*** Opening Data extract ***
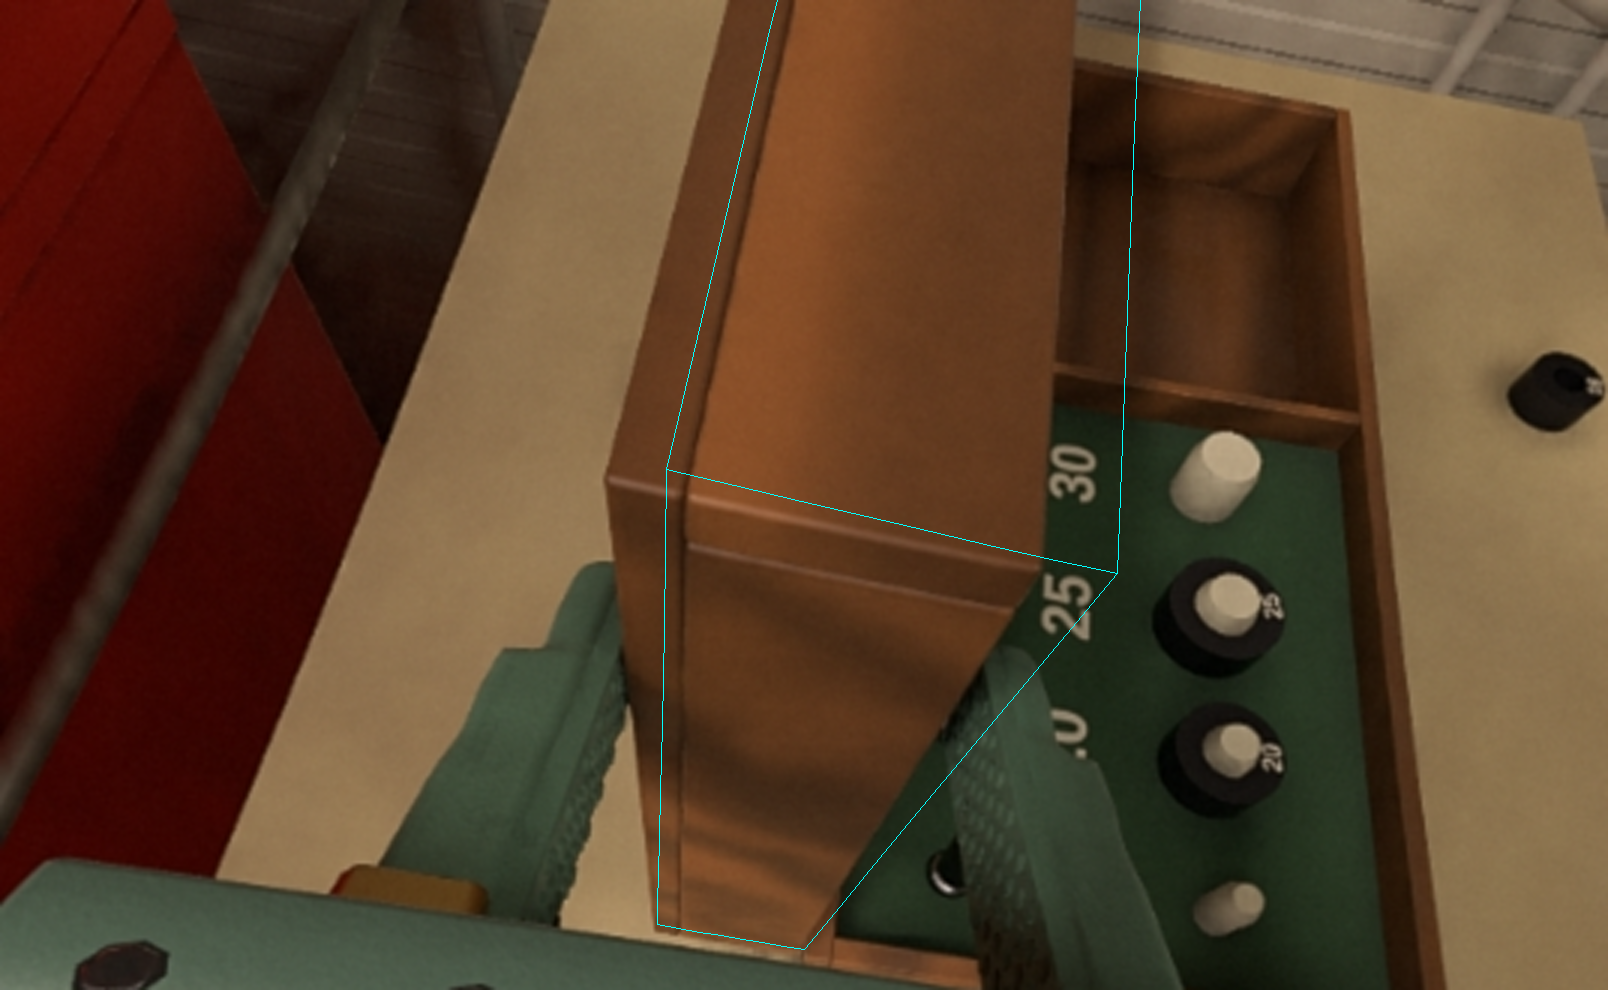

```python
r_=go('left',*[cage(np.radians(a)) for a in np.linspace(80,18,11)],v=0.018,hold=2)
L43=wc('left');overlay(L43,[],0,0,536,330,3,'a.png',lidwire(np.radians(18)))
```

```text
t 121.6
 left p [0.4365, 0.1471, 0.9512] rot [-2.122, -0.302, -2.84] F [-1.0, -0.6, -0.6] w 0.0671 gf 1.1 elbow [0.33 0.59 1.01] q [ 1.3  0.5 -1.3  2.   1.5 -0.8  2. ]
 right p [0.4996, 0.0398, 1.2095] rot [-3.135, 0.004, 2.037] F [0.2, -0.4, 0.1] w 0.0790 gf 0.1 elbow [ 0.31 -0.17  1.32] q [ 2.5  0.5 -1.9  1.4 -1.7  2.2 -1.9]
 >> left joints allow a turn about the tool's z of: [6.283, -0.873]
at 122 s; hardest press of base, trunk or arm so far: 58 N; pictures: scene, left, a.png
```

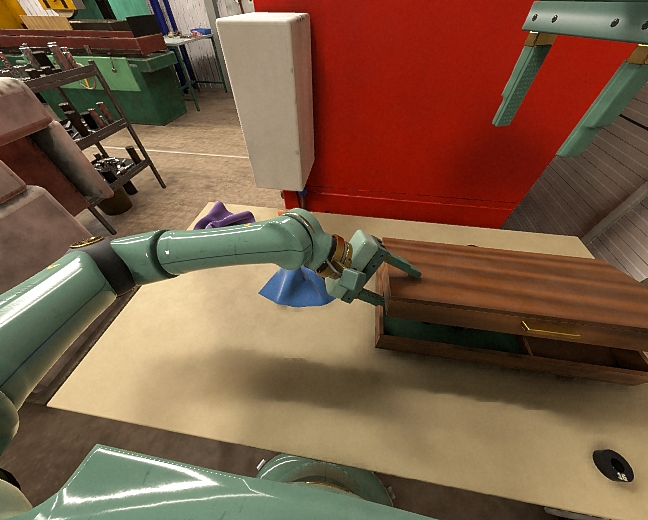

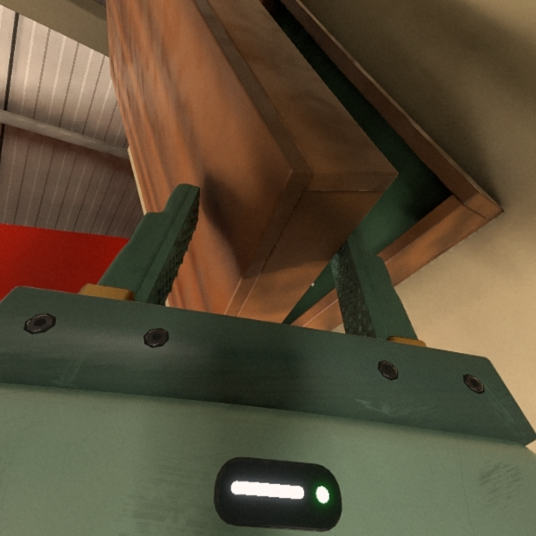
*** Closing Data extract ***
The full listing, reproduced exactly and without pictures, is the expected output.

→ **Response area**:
```python
r_=go('left',*[cage(np.radians(a)) for a in np.linspace(80,18,11)],v=0.018,hold=2)
L43=wc('left');overlay(L43,[],0,0,536,330,3,'a.png',lidwire(np.radians(18)))
```

```text
t 121.6
 left p [0.4365, 0.1471, 0.9512] rot [-2.122, -0.302, -2.84] F [-1.0, -0.6, -0.6] w 0.0671 gf 1.1 elbow [0.33 0.59 1.01] q [ 1.3  0.5 -1.3  2.   1.5 -0.8  2. ]
 right p [0.4996, 0.0398, 1.2095] rot [-3.135, 0.004, 2.037] F [0.2, -0.4, 0.1] w 0.0790 gf 0.1 elbow [ 0.31 -0.17  1.32] q [ 2.5  0.5 -1.9  1.4 -1.7  2.2 -1.9]
 >> left joints allow a turn about the tool's z of: [6.283, -0.873]
at 122 s; hardest press of base, trunk or arm so far: 58 N; pictures: scene, left, a.png
```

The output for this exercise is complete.